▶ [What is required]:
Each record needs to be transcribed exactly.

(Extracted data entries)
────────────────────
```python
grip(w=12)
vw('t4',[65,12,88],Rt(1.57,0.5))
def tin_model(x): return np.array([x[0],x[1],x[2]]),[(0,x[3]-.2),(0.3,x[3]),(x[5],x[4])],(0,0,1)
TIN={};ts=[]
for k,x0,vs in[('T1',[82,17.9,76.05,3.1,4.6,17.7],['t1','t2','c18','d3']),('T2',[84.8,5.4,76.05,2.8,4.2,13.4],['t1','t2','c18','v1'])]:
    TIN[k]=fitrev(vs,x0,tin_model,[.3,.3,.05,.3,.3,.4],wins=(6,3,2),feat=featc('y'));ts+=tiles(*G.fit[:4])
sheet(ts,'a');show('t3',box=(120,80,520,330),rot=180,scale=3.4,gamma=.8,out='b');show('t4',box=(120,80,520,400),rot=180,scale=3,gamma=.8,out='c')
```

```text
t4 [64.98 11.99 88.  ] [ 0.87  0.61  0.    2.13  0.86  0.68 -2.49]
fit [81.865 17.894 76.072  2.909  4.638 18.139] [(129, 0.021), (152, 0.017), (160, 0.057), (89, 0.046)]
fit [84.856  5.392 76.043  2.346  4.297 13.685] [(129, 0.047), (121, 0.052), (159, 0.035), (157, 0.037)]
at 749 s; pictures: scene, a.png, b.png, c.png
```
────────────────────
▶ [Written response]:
```python
grip(w=12)
vw('t4',[65,12,88],Rt(1.57,0.5))
def tin_model(x): return np.array([x[0],x[1],x[2]]),[(0,x[3]-.2),(0.3,x[3]),(x[5],x[4])],(0,0,1)
TIN={};ts=[]
for k,x0,vs in[('T1',[82,17.9,76.05,3.1,4.6,17.7],['t1','t2','c18','d3']),('T2',[84.8,5.4,76.05,2.8,4.2,13.4],['t1','t2','c18','v1'])]:
    TIN[k]=fitrev(vs,x0,tin_model,[.3,.3,.05,.3,.3,.4],wins=(6,3,2),feat=featc('y'));ts+=tiles(*G.fit[:4])
sheet(ts,'a');show('t3',box=(120,80,520,330),rot=180,scale=3.4,gamma=.8,out='b');show('t4',box=(120,80,520,400),rot=180,scale=3,gamma=.8,out='c')
```

```text
t4 [64.98 11.99 88.  ] [ 0.87  0.61  0.    2.13  0.86  0.68 -2.49]
fit [81.865 17.894 76.072  2.909  4.638 18.139] [(129, 0.021), (152, 0.017), (160, 0.057), (89, 0.046)]
fit [84.856  5.392 76.043  2.346  4.297 13.685] [(129, 0.047), (121, 0.052), (159, 0.035), (157, 0.037)]
at 749 s; pictures: scene, a.png, b.png, c.png
```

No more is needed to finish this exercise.